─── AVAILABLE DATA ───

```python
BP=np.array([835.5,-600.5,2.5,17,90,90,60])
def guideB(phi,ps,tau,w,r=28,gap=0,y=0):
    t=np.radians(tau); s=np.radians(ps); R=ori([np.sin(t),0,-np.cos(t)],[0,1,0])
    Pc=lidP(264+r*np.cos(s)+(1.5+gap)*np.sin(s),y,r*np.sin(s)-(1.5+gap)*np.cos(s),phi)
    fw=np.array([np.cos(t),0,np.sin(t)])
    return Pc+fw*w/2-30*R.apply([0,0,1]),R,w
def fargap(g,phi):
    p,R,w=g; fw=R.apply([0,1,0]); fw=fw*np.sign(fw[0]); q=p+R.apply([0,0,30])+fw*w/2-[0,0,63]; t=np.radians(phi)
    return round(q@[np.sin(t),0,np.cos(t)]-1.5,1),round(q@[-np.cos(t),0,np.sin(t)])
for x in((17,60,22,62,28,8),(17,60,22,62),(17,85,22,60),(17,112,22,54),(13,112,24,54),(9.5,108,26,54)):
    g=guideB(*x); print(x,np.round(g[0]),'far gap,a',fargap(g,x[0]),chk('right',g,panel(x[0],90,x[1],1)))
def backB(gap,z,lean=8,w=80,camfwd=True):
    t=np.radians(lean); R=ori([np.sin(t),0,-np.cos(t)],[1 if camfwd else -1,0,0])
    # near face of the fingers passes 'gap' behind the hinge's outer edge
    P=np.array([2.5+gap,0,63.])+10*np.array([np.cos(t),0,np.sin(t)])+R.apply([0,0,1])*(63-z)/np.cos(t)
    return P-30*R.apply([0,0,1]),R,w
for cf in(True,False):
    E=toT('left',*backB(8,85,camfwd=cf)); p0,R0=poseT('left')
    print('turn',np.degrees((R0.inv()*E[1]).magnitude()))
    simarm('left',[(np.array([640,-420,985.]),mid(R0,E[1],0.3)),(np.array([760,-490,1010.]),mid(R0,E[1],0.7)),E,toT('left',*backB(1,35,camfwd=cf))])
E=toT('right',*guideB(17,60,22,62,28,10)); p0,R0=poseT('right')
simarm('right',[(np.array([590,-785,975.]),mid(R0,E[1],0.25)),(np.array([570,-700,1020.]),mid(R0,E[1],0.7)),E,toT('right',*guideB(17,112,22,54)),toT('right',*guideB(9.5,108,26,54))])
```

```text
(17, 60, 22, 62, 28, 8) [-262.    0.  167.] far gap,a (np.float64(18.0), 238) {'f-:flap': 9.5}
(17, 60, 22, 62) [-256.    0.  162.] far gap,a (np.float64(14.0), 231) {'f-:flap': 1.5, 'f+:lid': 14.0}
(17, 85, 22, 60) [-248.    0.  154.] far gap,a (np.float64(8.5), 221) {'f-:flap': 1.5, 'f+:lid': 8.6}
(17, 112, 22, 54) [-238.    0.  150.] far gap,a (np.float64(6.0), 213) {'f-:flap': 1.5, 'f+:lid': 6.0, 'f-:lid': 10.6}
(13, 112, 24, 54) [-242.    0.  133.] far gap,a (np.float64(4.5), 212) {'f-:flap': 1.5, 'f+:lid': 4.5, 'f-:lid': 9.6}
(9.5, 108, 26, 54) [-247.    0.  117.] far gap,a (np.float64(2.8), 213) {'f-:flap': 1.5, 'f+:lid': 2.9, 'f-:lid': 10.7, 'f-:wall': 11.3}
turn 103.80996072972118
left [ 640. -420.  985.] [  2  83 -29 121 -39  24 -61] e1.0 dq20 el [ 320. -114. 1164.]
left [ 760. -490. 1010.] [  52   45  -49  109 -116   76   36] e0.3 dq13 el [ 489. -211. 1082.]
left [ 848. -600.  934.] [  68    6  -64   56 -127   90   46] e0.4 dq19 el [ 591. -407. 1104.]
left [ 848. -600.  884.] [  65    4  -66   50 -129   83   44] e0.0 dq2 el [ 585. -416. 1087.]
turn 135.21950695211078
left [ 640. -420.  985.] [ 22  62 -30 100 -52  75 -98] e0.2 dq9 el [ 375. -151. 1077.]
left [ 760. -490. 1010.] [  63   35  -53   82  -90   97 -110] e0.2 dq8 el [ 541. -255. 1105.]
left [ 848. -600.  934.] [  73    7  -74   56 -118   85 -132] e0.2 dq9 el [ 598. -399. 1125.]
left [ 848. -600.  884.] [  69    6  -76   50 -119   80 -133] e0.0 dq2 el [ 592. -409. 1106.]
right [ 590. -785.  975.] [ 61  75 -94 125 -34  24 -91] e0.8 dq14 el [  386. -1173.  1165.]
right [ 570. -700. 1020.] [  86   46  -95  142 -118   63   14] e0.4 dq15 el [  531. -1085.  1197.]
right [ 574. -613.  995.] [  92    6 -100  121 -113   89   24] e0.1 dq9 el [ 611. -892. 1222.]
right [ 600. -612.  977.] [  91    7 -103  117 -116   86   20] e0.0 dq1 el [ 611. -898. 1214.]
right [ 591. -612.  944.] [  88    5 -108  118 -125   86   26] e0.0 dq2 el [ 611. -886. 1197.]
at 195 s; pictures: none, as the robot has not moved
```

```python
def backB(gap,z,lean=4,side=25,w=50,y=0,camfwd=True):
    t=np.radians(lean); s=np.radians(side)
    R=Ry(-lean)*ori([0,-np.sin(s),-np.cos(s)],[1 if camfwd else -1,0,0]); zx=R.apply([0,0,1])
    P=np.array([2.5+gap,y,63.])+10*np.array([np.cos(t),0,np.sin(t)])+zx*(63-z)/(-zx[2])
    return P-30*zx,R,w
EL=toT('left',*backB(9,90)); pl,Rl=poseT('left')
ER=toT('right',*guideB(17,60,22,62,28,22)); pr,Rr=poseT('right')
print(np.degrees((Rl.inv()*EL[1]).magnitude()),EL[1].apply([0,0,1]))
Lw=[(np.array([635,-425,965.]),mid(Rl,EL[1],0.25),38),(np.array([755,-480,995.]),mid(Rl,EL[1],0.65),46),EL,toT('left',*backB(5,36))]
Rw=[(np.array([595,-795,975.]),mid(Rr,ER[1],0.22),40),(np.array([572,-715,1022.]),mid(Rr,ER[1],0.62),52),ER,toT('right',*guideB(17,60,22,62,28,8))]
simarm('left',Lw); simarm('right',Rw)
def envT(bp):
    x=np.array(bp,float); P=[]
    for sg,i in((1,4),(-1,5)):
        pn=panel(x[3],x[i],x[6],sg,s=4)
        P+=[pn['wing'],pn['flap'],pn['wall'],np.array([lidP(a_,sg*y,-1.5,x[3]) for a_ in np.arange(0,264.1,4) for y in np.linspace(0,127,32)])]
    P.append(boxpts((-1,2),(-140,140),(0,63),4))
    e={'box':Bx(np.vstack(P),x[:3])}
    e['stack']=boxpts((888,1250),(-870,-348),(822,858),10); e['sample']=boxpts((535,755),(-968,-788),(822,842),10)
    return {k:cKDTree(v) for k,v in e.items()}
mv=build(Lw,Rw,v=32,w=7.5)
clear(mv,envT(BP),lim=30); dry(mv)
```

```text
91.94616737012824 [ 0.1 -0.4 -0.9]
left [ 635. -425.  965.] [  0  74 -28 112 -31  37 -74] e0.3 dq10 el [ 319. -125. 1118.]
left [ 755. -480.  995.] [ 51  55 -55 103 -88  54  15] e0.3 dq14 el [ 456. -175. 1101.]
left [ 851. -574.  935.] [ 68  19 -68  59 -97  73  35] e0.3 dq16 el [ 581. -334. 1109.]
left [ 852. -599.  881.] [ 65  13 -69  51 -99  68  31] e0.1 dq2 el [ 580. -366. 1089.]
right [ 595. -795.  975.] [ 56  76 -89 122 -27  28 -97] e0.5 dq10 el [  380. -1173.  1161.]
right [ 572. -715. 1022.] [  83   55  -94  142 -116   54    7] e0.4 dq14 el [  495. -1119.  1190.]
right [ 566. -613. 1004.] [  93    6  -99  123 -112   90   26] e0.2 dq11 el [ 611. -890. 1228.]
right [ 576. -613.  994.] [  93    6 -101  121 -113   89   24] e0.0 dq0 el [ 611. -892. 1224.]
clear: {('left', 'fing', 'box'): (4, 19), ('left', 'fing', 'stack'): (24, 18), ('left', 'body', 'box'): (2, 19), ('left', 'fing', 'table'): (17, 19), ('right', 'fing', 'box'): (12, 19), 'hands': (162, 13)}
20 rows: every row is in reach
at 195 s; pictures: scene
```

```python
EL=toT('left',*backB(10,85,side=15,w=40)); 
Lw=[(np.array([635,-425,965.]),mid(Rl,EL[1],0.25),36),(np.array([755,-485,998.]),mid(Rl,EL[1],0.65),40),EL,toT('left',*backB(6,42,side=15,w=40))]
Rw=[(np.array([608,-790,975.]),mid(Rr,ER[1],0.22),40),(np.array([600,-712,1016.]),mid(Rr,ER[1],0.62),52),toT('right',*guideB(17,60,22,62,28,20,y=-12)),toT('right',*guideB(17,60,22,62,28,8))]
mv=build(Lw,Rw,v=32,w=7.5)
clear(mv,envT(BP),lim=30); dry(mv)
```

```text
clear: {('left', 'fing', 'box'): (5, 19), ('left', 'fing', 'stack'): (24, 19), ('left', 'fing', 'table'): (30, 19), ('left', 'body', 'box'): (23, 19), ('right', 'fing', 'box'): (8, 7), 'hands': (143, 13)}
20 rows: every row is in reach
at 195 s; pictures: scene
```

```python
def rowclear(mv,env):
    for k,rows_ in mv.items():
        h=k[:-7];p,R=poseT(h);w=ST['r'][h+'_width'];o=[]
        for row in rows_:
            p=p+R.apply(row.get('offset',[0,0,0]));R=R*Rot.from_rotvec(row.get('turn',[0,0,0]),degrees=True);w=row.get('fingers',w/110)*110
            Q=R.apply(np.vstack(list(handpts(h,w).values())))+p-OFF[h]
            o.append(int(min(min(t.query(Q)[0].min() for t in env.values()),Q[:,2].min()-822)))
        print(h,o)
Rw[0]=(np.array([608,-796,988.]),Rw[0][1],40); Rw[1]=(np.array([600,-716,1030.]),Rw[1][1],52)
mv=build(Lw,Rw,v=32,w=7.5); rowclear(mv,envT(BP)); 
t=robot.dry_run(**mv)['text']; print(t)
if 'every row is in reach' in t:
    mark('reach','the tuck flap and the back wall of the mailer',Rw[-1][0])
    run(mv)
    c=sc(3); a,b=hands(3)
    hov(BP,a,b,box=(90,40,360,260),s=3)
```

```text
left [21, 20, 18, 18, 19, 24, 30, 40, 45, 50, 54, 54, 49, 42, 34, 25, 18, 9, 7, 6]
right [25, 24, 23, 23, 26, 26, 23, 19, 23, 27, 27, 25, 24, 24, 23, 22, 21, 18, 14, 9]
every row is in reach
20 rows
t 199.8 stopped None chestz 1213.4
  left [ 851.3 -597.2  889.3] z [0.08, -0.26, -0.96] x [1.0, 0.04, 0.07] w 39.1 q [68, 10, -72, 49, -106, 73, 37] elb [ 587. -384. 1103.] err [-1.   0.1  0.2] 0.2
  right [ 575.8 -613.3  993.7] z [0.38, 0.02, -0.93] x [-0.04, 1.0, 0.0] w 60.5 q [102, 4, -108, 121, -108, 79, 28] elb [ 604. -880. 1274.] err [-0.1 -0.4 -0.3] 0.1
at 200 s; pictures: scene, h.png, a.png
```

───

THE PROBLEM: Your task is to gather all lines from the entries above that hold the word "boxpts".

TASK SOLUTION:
    P.append(boxpts((-1,2),(-140,140),(0,63),4))
    e['stack']=boxpts((888,1250),(-870,-348),(822,858),10); e['sample']=boxpts((535,755),(-968,-788),(822,842),10)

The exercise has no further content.